То же самое сейчас. Да, сейчас более заметно стало разделение. Например, извините, что я как-то ухожу, наверное, от темы.
К этому говорят: «Вот у Сталина был один китель. Он ходил в одних стоптанных сапогах. И у него в сейфе было всего 25, там, условно говоря, рублей».
Зачем ему это всё было, если он по мановению ока мог уничтожить народы. Страна стелилась перед ним, и он не знал количество дач, которое у него было построено.
Поезда, когда он куда-то ехал, уходили в разные регионы, чтобы замутить население, чтобы никто не знал, куда он поехал.
Зачем ему новые сапоги, ребята?! Чего вы говорите? Это власть, которой никто не обладал. Это такая почти божественная власть.
К.ЛАРИНА: Я так и знала, что всё кончится этим.
П.ЧУХРАЙ: Давайте про другое. Я рад! Давайте! Давайте про другое.
К.ЛАРИНА: Я почитала вот Ваши интервью, которые навели меня на все эти темы. Я очень рада, что на многих вещах мы совпадаем, но всё равно, что самое главное, может быть, мы об этом тоже поговорим, как я поняла, что у Вас большая претензия именно к обществу, к людям, которые здесь живут.
П.ЧУХРАЙ: К обществу, к себе, к нам ко всем, конечно.
К.ЛАРИНА: Ну да, к нам ко всем. То есть, Вы то, что происходит сегодня со страной и с обществом, и с нами Вы меньше вины отдаёте в сторону власти, а больше – в область человеческого подсознательного?
П.ЧУХРАЙ: Это не так, это не так! Потому что всё зависит от того, если мы с Вами разговаривали три дня…
К.ЛАРИНА: Я коррекции требовала? Но Вы поняли, о чём я сказала?
П.ЧУХРАЙ: Ну, конечно, понял. Если бы мы говорили три дня, то мы бы говорили о разных аспектах. Я просто думаю, что нельзя с себя, с общества перекладывать ответственность на начальство.
Начальство – они не с Марса, они родились в тех же коммуналках, в которых росли там мы, и мои друзья, и точно так же слушали «Битлз», как мы. И всё, всё было то же самое. Это одна страна, понимаете? И в какой-то момент необходимо себя отделить от них. Необходимо совершенно. Но думать, что только в них вся вина – нельзя, нельзя! Нельзя!
Вот я слушал, например, пока ехал опять сюда, Вы разговаривали тут по поводу ЕГЭ там. Меня это совершенно не интересует, честно Вам скажу. Но я, конечно, понимаю, что Теория малых дел она правильная.
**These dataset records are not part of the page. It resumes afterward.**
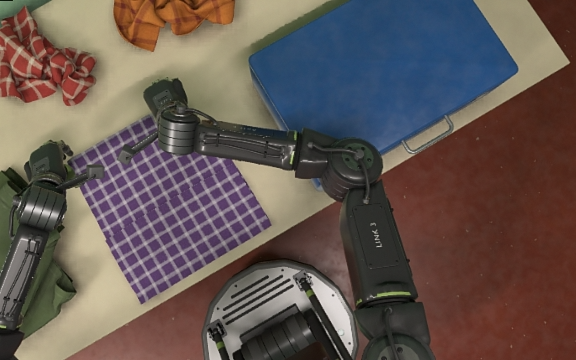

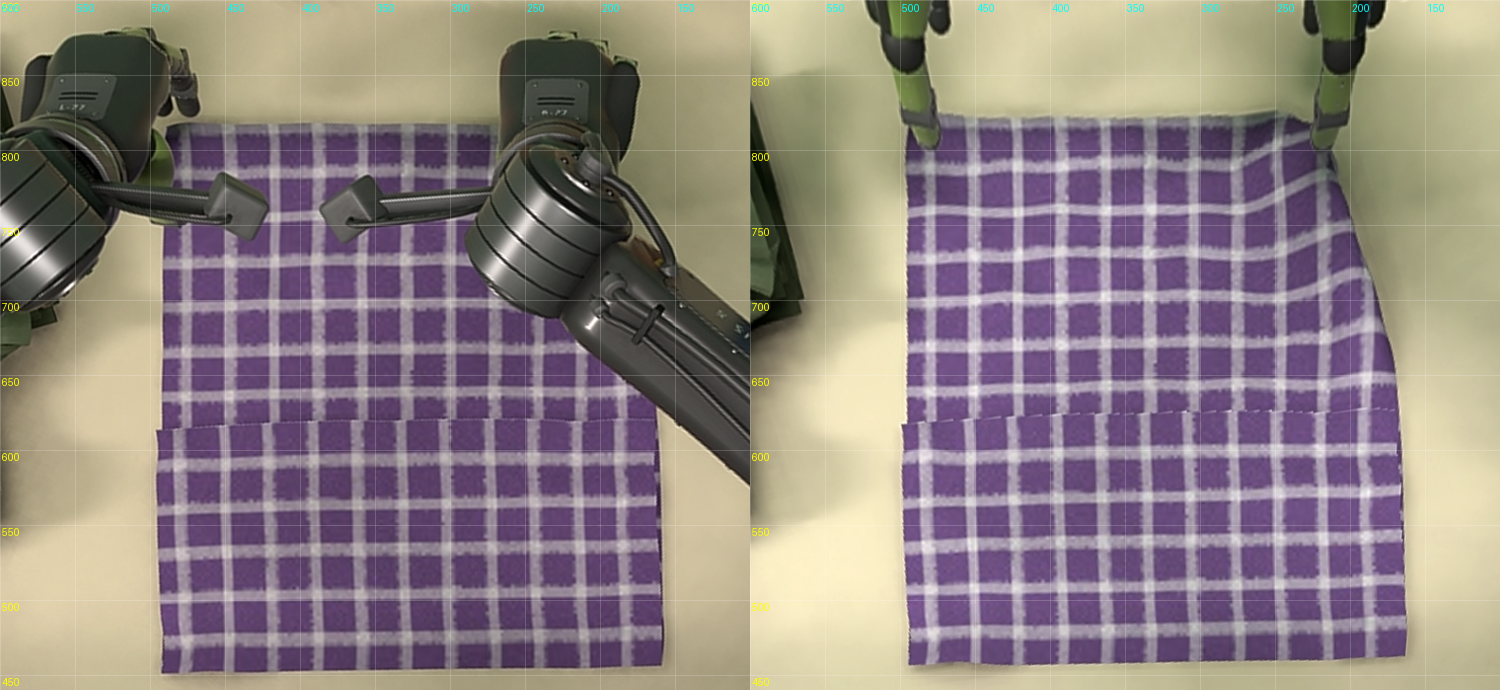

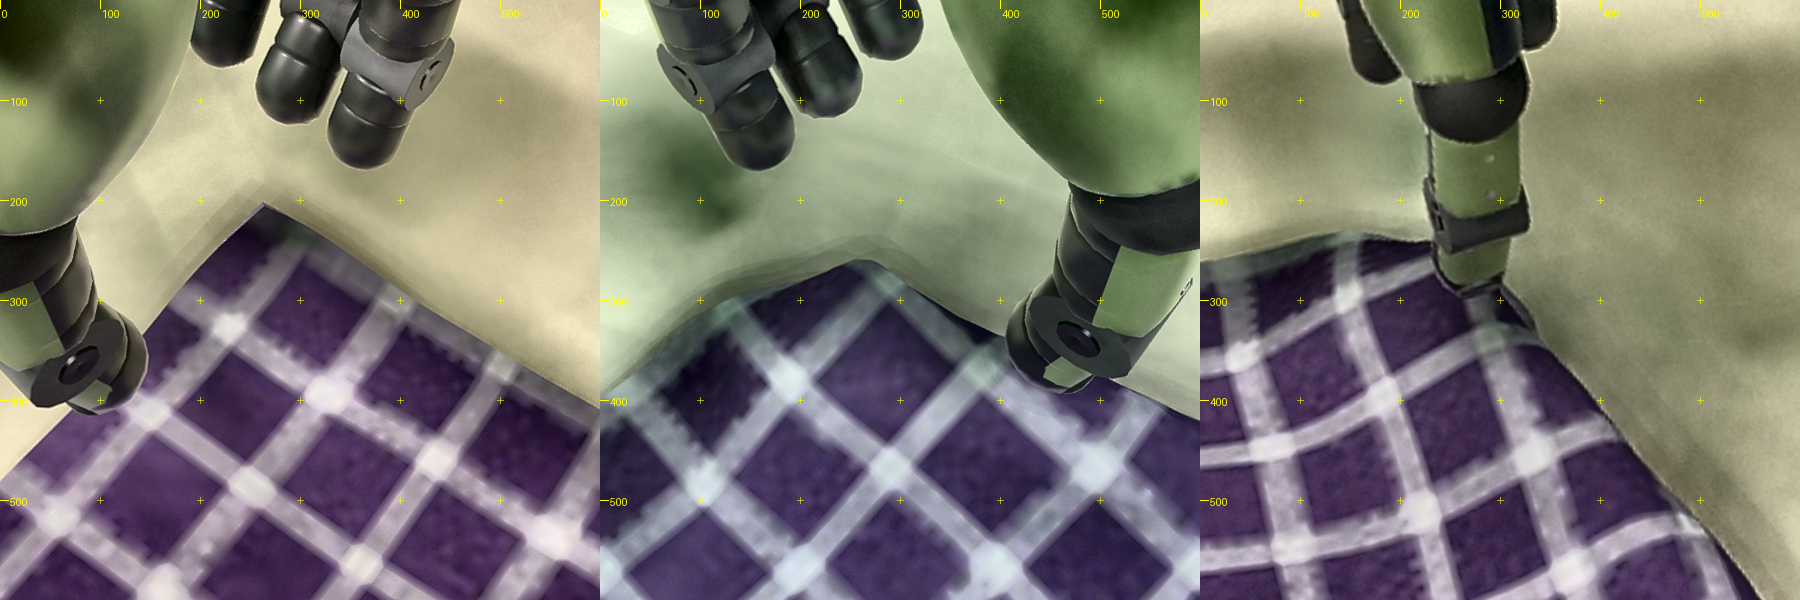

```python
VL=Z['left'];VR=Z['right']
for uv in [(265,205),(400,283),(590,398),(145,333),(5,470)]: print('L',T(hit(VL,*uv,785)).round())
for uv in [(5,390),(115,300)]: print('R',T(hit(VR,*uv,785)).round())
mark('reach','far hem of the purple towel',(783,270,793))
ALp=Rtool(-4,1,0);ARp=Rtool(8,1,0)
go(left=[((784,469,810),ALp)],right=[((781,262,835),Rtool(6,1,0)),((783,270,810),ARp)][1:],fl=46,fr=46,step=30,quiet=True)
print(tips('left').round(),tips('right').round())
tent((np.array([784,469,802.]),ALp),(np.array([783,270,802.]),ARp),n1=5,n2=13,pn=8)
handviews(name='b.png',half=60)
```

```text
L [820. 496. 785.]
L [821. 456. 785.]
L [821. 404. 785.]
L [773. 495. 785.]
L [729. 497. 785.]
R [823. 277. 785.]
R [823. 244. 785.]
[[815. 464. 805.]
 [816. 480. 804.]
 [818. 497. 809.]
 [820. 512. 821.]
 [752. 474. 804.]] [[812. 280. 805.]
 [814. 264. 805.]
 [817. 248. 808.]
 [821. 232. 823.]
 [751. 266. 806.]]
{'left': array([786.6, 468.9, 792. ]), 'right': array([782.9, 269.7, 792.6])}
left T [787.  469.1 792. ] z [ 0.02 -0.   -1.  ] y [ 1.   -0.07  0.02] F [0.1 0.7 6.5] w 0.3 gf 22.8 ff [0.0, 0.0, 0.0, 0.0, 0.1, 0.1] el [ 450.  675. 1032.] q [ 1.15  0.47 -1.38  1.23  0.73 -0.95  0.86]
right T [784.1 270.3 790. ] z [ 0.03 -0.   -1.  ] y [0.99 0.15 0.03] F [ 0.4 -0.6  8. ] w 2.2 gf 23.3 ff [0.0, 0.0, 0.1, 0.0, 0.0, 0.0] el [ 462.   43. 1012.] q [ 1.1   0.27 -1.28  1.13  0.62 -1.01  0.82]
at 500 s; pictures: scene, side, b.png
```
Надо делать обязательно что-то. В любых условиях пытаться сделать что-то нормальное и поставить в своей стране что-то на нормальные рельсы.
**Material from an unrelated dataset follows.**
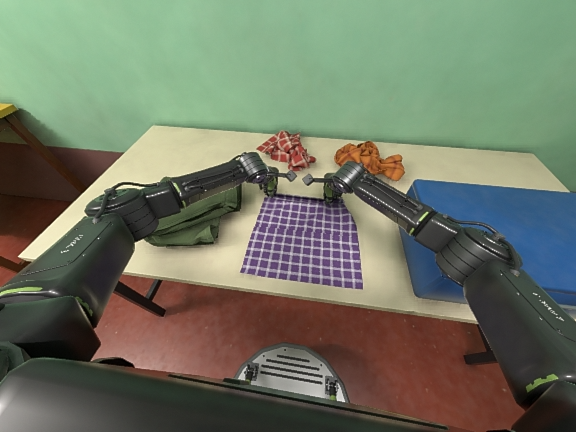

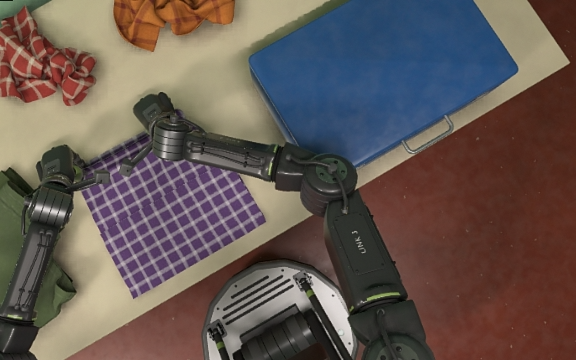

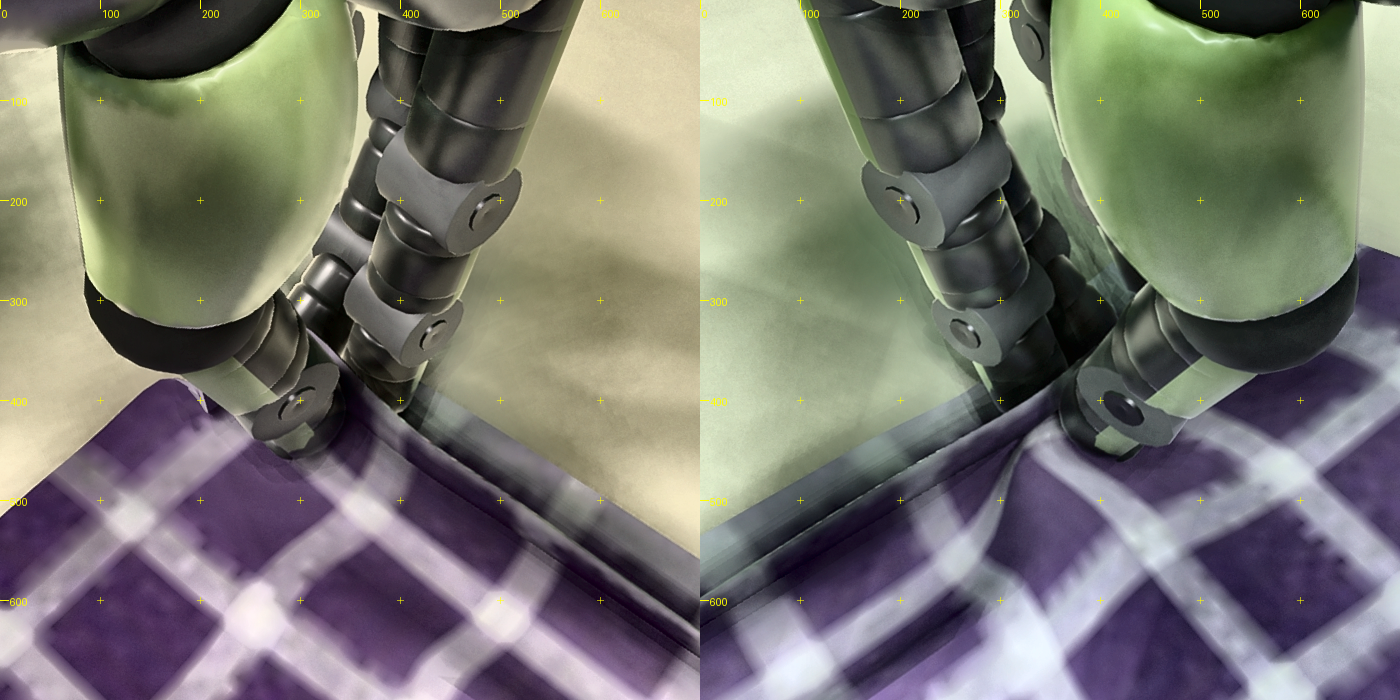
Но с другой стороны, беда ведь в том, что в неправовом государстве любой закон, в конце концов, начинает работать против общества. Любой! Вот это подтверждает весь опыт наших последних десяти – пятнадцати лет, всегда. Вот, вроде бы, что-то правильное сделали, ан смотришь, только ментам, значит, коррупция расцветает. И всё!
Я сейчас, ну, мы немножко про другое. Извините, что я так хаотично, я не часто к вам прихожу, поэтому мне хочется высказаться сразу про всё.
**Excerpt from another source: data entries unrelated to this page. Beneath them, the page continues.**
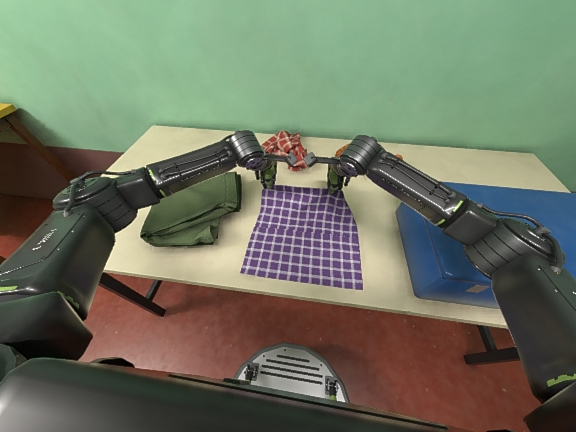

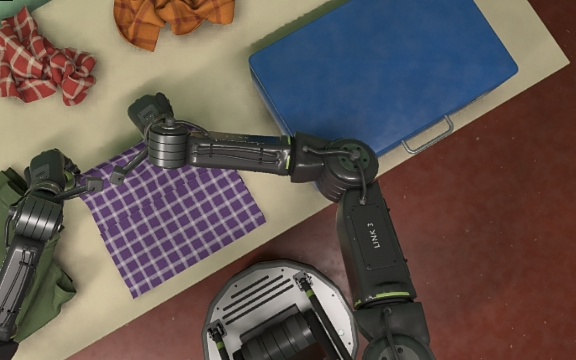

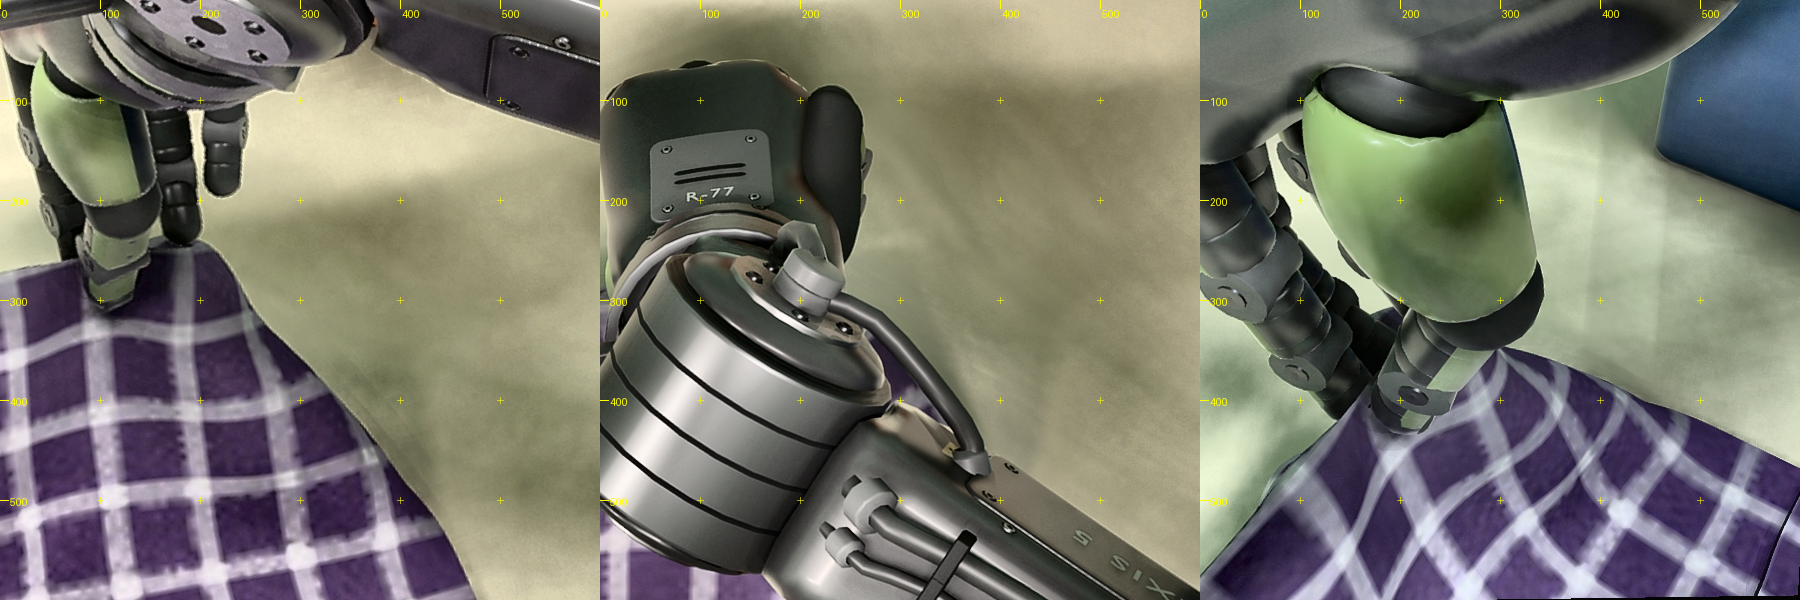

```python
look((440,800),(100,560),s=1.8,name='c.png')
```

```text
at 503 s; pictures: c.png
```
Вот слушаю по телевизору: один раз передали, что везде расставили камеры в Москве. И теперь вот… Вы знаете, оказалось, что? Очень машин ездят – двойников, клонов. У них такие же номера, как и у остальных.
Я думаю: чего они 10 раз про это передали? Потом думаю: конечно, теперь полиция, остановившая депутата, который там чего-то сделал, если кто-то начнёт кричать и говорить, что вот он на кинокамере, скажут: «А это другая машина». Это другая машина. И всё! Вот обязательно вывернут в эту сторону. Хотя правильная вещь. Вы знаете?
К.ЛАРИНА: А почему?
П.ЧУХРАЙ: Потому что неправовое государство. Потому что нет ни политических партий, нет профсоюзов.
Вы когда-нибудь слышали, чтобы какой-нибудь профсоюзный босс по какому-нибудь важному вопросу высказался? Уж я не говорю…
К.ЛАРИНА: Потому что у нас нет независимых профсоюзов?
П.ЧУХРАЙ: Нет. У нас нет судебной системы, потому что у нас есть карательная система.
Это совсем другая вещь! И, таким образом, ну, чего говорить? Можно обвинять Путина в этом с Медведевым, но это же наша вина, естественно. Потому что…
К.ЛАРИНА: Значит, никаких задач пред собой люди не ставили, когда они заходят в Кремль в качестве руководителей.
П.ЧУХРАЙ: Понимаете, я не хочу называть свою страну дремучей, не хочу назвать. Но ведь у нас не вызывает удивление, когда в Тамбу-Ламбу, в государстве не так проходят выборы, и всё.
Они там могут сказать: «Вы знаете, у нас не очень точный был президент, и вот там, в законе была ошибка». А мы понимаем: ребята, вы не знаете, что за границами вашей деревни. Что вы можете сказать о демократических выборах?
Стране это неинтересно. Она считает, что колбаса от этого не зависит.
К.ЛАРИНА: А, может быть, дело не в праве, не в том, что это не правовое государство, а в менталитете. Как вот ни крути, всё равно, к этому слову приходим. Да? То есть, оно такое привычное.
П.ЧУХРАЙ: Вот, почему я говорил, что общество? – Оно этим не интересуется. И я считаю, что, если говорить о кино, об искусстве, моё дело говорить о человеческом достоинстве, о совести, о цинизме, о рабской психологии.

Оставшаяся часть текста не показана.